As you can see when you factor in the costs and benefits for both investments the first option *seems* like a winner. After subtracting the costs, investment A leaves you $500 richer while investment B only leaves you $400 better off. However, we get a different picture when we look at their ROI values. Investment A has an ROI of 100% but investment B boasts a higher ROI of 133% and thus should be considered the better option.

## How Can an Investment That Makes More Money Have a Lower ROI?

If investment A leaves us with more money at the end of the day, why does investment B have a higher ROI? To answer that question, allow me to expand on our example. Let’s suppose the costs and benefits of the investments stay the same but instead of choosing one investment you have $1500 to invest and you can choose either investment as many times as you’d like.

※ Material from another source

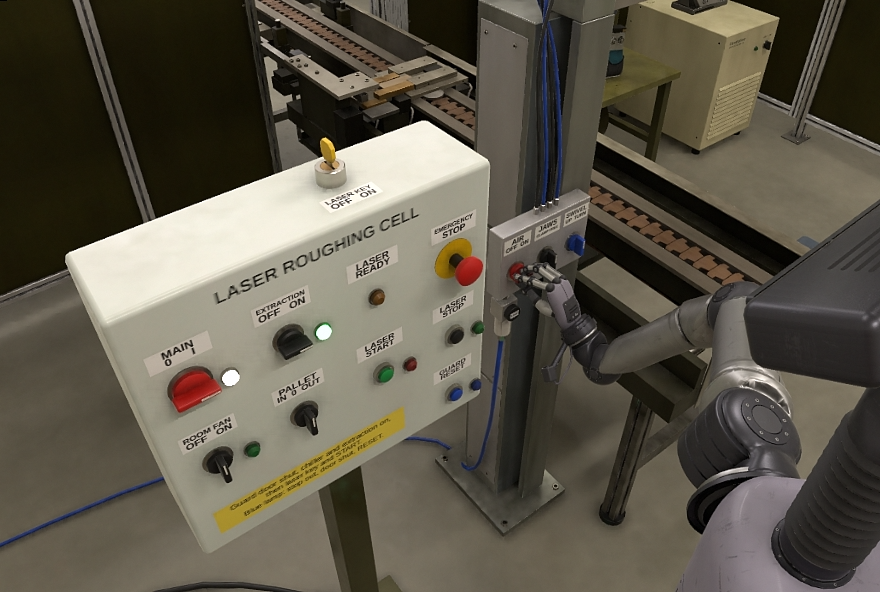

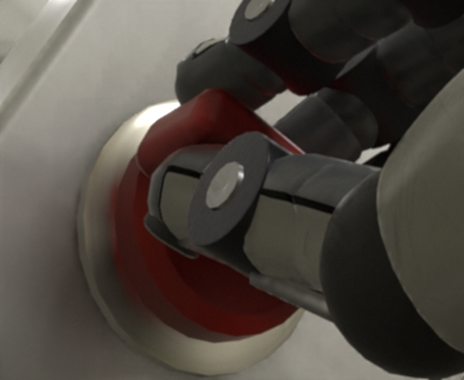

A couple quick calculations will show you that to spend all $1500 between the two investments you could either choose investment A three times or Investment B five times. Let’s see what happens in each of these cases.

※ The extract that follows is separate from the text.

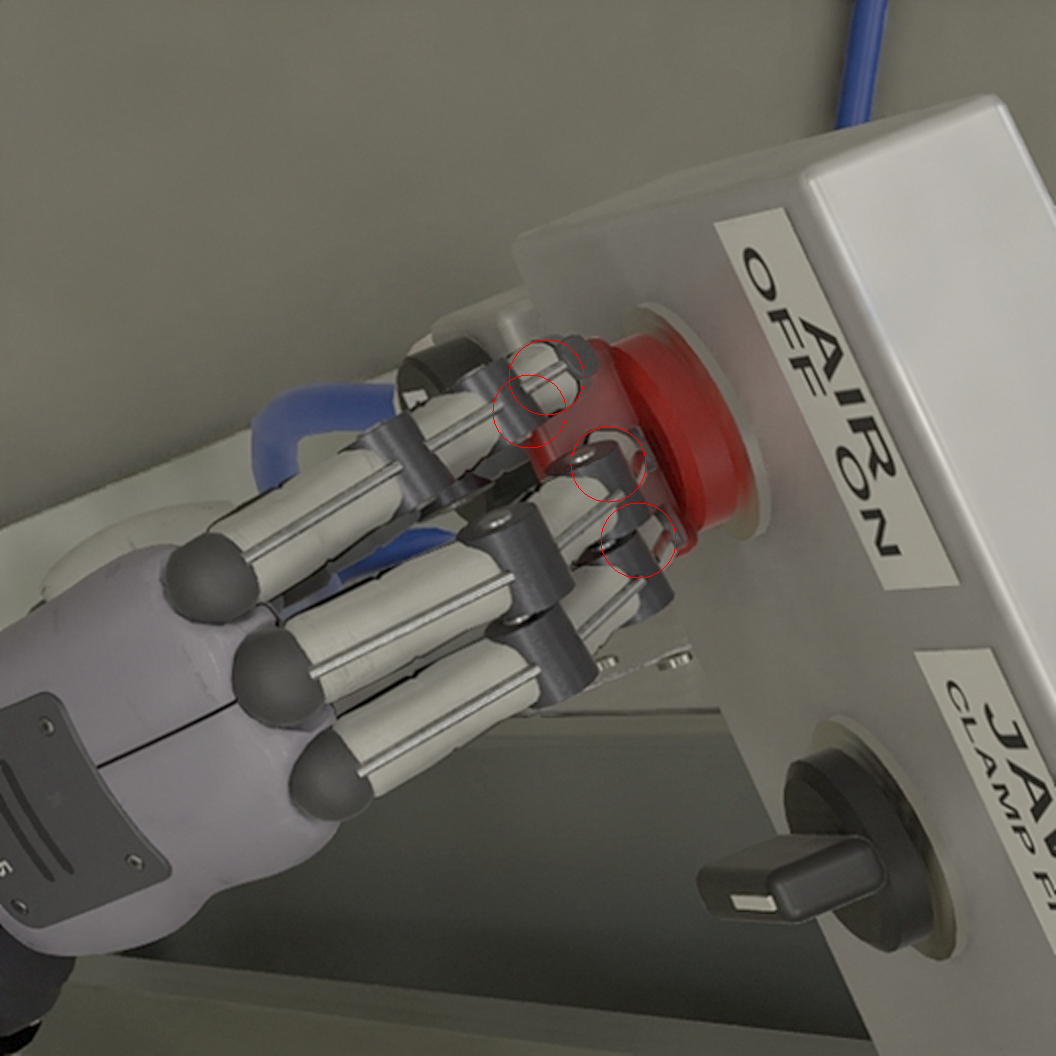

Investment A has an initial cost of $500 so three rounds would have a total cost of $1500. With a return of $1000 each time you’d be left with $3000 at the end of the day which is $1500 more than you started with… not bad! On the other hand investment B has a lower starting cost of $300 which means you can afford 5 rounds at at total cost of $1500. Each of those 5 rounds makes $700 which would leave you with $3500 at the end of the day which is $2000 more than you started with.

The secret here is that even though it deals in smaller amounts, Investment B is actually the more *efficient* investment which means it does more with less. That’s what our ROI calculation was telling us before. You see, investment A essentially takes $1and turns it into $2 (100% return on investment), investment B however takes $1 and turns it into $2.33 (133% return on investment.) So when you have the same amount to put into both investments (like our second example with the $1500) you’d be better off choosing investment B.

The truth is, ROI is just one piece of the puzzle that is an investment decision. There may be times where choosing an investment with a lower ROI is actually the right decision because of intangible factors (decision variables that are hard to quantify or to attach a price tag to). For instance a campaign with a higher ROI might have negative effects on the environment or on employee morale. That being said, return on investment is far and away the most useful tool for getting a baseline comparison on the options in front of you.

## Learning to Calculate ROI is an Investment Worth Making

Life is a series of mental ROI calculations, questions ranging from going on a run or buying the newest smartphone or even deciding between cooking dinner or dining out all boil down to costs and benefits. These costs and benefits can be monetary, effort, time or even emotions and they help us decide which opportunities are worth pursuing and which ones we should let go.

When it comes to deciding the trajectory of a business these decisions can have a lot more weight. Luckily we have tools and tricks like ROI to help us guide our strategy. While the calculation is simple, the insights gained from a return on investment calculation are invaluable and balance both costs and benefits to accurately assess the true efficiency of a given opportunity. So before you go jumping into a financial investment, invest in yourself first and learn to calculate your ROI, it’s an opportunity with great returns.